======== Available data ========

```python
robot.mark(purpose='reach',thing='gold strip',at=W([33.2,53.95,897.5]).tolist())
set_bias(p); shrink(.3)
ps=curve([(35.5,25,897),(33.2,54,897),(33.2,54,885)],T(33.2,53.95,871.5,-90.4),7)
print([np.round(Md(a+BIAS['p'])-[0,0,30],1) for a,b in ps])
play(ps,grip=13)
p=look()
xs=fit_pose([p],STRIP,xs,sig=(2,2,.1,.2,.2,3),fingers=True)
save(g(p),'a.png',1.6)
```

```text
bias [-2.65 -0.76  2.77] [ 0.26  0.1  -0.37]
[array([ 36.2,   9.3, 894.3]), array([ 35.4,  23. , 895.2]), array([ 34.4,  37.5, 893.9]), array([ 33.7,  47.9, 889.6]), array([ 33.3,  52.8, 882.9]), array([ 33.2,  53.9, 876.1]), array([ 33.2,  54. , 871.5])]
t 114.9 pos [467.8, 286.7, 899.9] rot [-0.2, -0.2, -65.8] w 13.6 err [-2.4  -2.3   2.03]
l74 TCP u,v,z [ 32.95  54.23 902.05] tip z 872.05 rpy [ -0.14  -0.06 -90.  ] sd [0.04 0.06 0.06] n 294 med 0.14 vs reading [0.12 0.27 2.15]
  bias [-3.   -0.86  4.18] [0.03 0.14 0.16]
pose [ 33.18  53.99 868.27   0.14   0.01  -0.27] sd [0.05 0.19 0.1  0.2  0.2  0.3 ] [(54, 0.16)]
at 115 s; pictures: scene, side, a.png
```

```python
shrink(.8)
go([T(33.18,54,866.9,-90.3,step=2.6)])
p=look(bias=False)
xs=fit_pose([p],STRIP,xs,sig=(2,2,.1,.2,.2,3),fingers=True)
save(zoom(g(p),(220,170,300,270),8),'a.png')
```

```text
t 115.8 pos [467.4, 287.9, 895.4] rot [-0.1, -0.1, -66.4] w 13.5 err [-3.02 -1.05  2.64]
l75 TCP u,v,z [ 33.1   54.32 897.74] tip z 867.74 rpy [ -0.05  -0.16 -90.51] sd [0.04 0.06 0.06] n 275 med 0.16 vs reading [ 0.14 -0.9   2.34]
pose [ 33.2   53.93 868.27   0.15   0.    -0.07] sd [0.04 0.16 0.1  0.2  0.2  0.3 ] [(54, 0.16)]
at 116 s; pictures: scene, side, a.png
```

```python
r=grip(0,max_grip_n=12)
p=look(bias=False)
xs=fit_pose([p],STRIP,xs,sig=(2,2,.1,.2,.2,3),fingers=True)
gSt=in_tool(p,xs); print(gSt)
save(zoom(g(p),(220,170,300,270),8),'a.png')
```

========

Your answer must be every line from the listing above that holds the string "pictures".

at 115 s; pictures: scene, side, a.png
at 116 s; pictures: scene, side, a.png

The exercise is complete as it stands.